Like canvases displayed in a craft store, models come in an array of shapes and sizes but not all are considered ideal. Models are an essential part of the fashion industry as they are instrumental in the representation of the art produced by designers. They have the job of bringing garments to life and making people want to buy a designer’s merchandise. Their appearance, walk or pose can cost them a booking if they distract from whatever they are supposed to be modeling. 

The modeling industry has been trying to convince us for years what is beautiful and what is not. Overtime, as people have begun to catch on to the dark reality of what this industry portrays, society has started a protest against the industry by nitpicking every new campaign. The people want more diversity and inclusivity, is that too much to ask? The modeling industry had it so easy when they were able to cast and use the same photocopied model in every campaign and advertisement. Now they are tasked with putting more thought and work into every step of their casting and creative processes, which is something they never intended on doing.

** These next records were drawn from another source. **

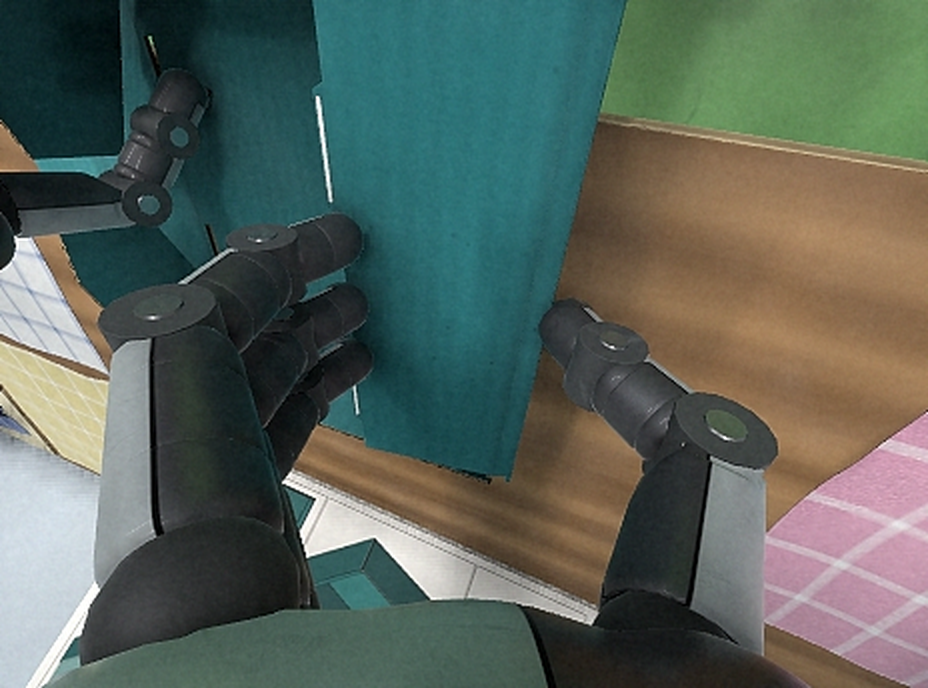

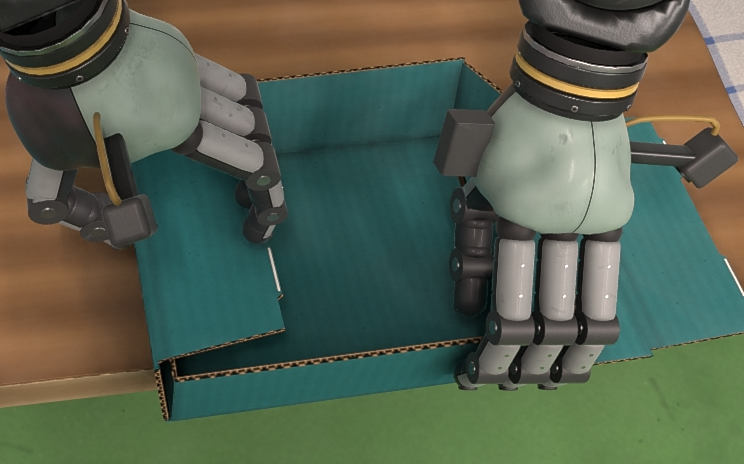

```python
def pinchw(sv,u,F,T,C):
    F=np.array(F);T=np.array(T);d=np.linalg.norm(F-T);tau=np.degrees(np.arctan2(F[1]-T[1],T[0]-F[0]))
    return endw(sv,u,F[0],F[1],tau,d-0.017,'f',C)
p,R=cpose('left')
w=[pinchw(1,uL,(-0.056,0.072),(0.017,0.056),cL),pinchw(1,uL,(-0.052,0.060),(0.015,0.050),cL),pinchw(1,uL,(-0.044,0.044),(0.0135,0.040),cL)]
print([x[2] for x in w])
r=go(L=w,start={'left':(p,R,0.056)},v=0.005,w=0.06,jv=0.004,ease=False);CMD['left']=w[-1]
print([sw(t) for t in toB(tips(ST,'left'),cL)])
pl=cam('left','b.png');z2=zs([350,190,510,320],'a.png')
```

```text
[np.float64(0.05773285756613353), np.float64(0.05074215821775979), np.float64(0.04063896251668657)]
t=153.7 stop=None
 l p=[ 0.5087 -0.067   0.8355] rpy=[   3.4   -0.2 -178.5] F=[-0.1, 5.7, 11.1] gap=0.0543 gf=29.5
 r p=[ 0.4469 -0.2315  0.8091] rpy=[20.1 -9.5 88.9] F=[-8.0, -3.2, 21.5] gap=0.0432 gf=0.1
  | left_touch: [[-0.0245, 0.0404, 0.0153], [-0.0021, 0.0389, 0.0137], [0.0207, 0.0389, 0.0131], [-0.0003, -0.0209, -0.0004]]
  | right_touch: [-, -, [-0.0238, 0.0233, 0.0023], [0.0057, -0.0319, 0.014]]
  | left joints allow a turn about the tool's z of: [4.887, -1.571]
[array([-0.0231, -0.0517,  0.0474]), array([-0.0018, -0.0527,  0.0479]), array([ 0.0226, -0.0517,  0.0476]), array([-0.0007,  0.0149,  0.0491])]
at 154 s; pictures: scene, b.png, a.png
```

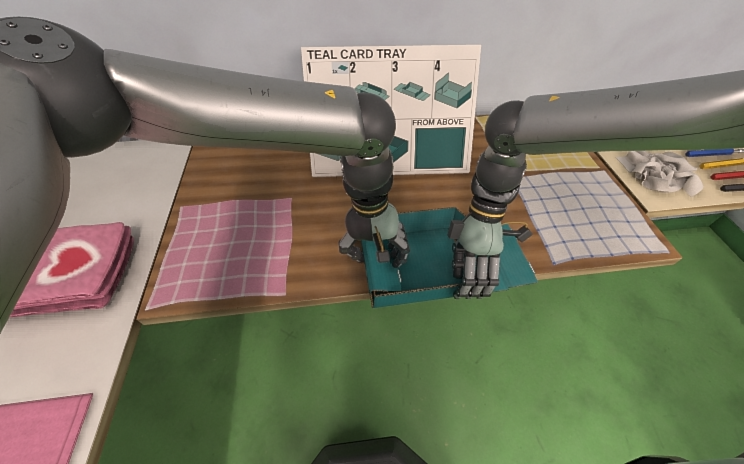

Arguably one of the biggest debates in the modeling industry is centered around whether or not the modeling industry should diversify their models, or if the industry’s choice of models should remain unchanged. To some it is clear that we should diversify models, while for others, concepts like tradition and image are what keeps them from straying away from change. The changing of the image of the modeling industry can be seen as a power move for some groups of people, but can also be seen as a power struggle for others.

Advocates of not diversifying models would argue that broadening the amount of people who are accepted into the world of couture fashion diminishes the notoriety and privilege accounted for when wearing designer. Although luxury brands make their profits off of being considered hard to obtain and opulent, they would receive a social image benefit through broadening their audience. Some may attribute the diversifying of models with the advancement of the modeling industry. In today’s society, the acceptance of all body types, races and genders is very important to most. They would argue that every person is equal and deserving of all opportunities.

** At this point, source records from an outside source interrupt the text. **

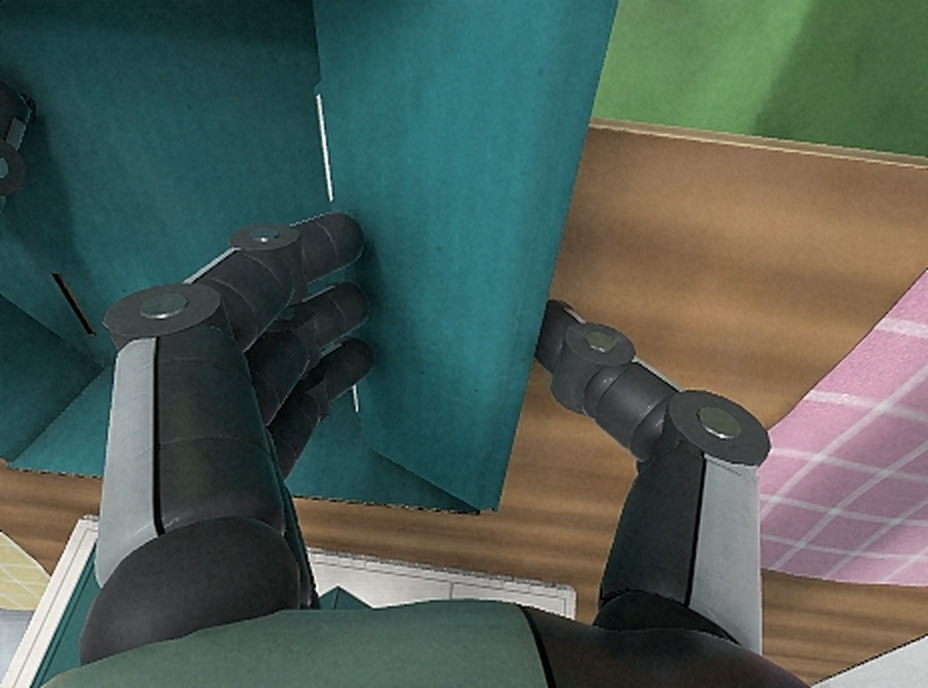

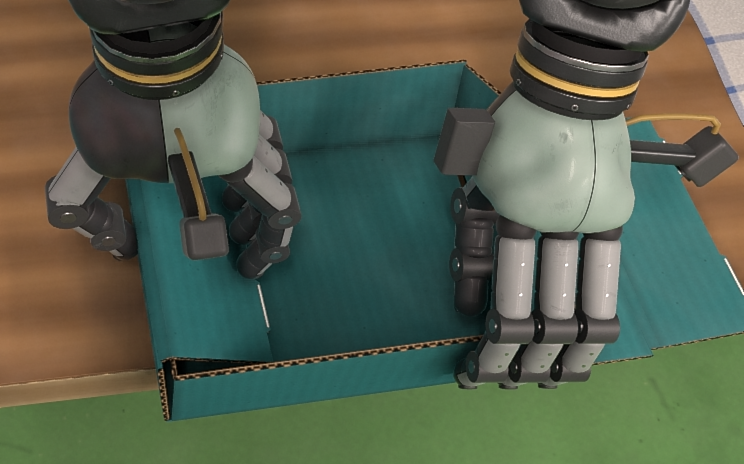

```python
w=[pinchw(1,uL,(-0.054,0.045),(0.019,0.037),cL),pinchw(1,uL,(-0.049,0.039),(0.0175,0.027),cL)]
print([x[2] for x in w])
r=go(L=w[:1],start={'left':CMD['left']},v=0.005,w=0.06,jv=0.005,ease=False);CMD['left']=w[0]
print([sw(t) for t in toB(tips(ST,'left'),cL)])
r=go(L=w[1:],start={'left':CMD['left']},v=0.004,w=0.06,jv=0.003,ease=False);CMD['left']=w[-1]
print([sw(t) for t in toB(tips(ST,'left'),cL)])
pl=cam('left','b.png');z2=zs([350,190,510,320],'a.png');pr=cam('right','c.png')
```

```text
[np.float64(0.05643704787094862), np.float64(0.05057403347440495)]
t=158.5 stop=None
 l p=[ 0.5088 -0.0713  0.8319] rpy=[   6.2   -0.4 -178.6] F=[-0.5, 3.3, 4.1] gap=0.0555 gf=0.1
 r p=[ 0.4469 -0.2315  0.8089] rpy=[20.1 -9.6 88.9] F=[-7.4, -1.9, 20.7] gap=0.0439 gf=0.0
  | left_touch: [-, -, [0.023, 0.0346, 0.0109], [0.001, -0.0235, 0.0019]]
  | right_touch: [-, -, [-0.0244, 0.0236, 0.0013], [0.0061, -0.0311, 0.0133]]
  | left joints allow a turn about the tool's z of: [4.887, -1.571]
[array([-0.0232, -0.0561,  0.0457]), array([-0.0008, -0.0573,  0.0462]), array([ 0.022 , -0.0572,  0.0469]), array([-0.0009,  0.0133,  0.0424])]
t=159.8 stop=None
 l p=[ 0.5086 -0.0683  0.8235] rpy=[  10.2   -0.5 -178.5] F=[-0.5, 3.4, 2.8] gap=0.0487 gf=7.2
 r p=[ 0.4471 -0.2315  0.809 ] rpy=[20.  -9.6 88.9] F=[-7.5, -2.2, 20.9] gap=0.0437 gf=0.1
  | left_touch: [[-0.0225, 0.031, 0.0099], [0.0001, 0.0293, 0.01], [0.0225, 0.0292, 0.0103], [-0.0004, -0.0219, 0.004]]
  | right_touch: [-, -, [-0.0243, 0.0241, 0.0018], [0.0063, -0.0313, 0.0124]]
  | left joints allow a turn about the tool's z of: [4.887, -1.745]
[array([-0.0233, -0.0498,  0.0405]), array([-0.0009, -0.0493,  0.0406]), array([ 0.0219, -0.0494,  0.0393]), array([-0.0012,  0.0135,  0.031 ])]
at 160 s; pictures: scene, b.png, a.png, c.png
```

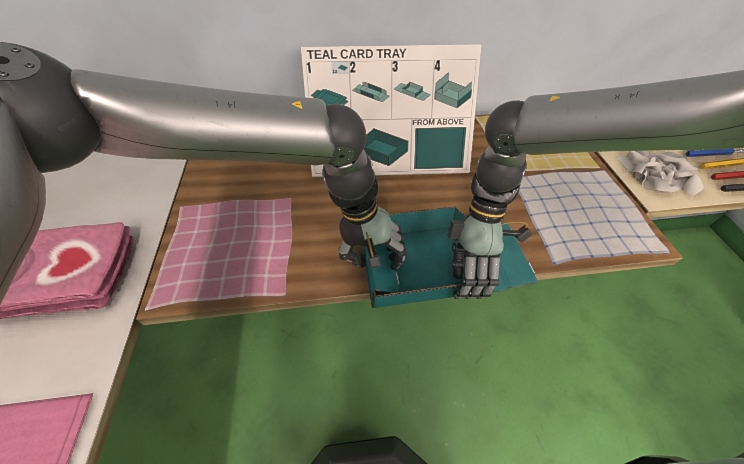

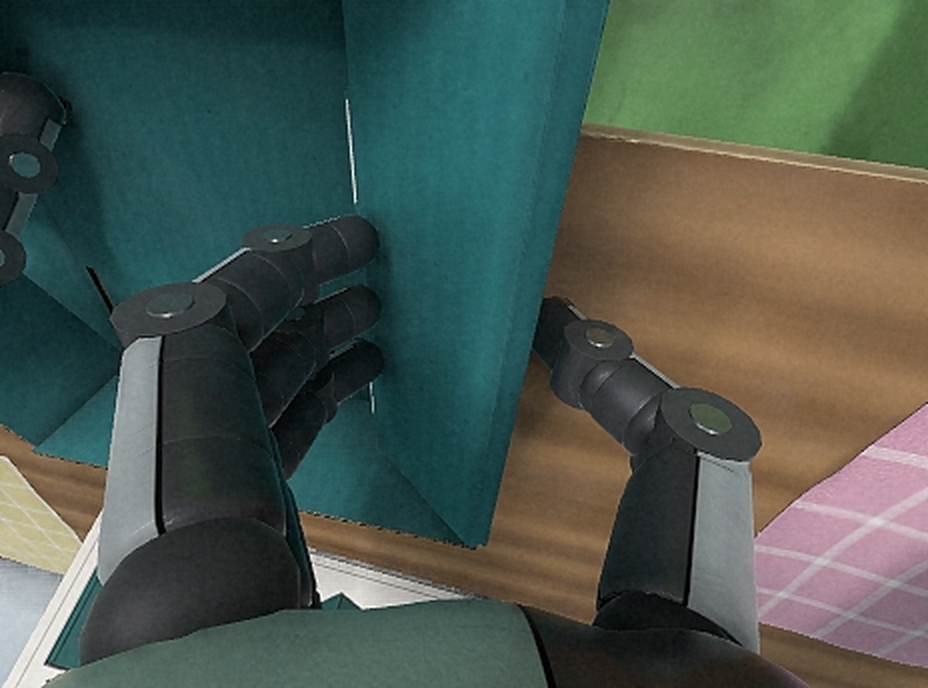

It has been established that models have the job of selling merchandise to consumers and convincing those consumers to want a certain product. Advocates of diversifying models argue that when people see themselves represented in the same models who are trying to sell them an item of clothing, they will be more likely to make a purchase. A curvy, young woman will be more likely to be confident in her purchase of a couture dress when that dress is being modeled by someone who looks like her.

The job of a model is solely focused on how others perceive them. They cannot be boring to look at or visually unappealing, which is one of the harmful arguments against plus size or transgender models. Although they visibly do their job well, someone who is not physically “perfect,” according to societal standards, should not be considered a model to some. 

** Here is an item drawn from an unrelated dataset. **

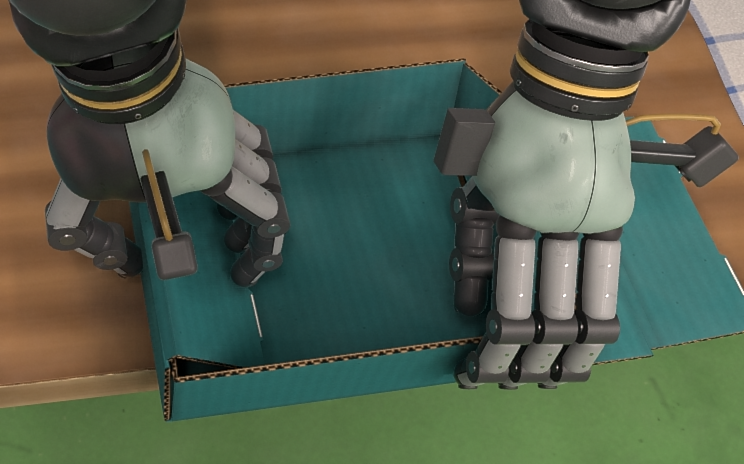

The long-legged, thin model has been the definition of what a model looks like for decades. When modeling first came to be in the late 1800s, only the most well-known people in the fashion community modeled. Designers wanted their looks to be worn by attractive people, but models did not have to be extremely thin — the ideal weight has become smaller over time. For example, iconic models from the ‘50s and ‘60s, like Marilyn Monroe, could be considered plus sized in today’s beauty standards. 

Those that prefer models all come in one shape and size, may simply have a bias or obsession towards those types of models. Society has grown to become accustomed to visualizing a model as looking a specific way, so why change that? Some may argue that these models promote healthy, active lifestyles. For example, Victoria’s Secret angels are known for having intense workout routines in order to maintain their bombshell appearance. In most cases, they are thin and tall, but still have a womanly figure with perky breasts and an hourglass shape. However, over time the industry has established a diversity of different types of thin models.

As designer Calvin Klein used women like Kate Moss, the almost anorexic looking body type was popularized. He described these models as looking more natural, rather than how most would describe them as overly thin. The main concern with the way these models were portrayed was that they were being sold as simply skinny women who skipped out on the curvy gene. This body type is one some people naturally have therefore it’s popularization has been justified, but for some the needed increase in plus-size or gender-fluid body representations has not been justified yet. 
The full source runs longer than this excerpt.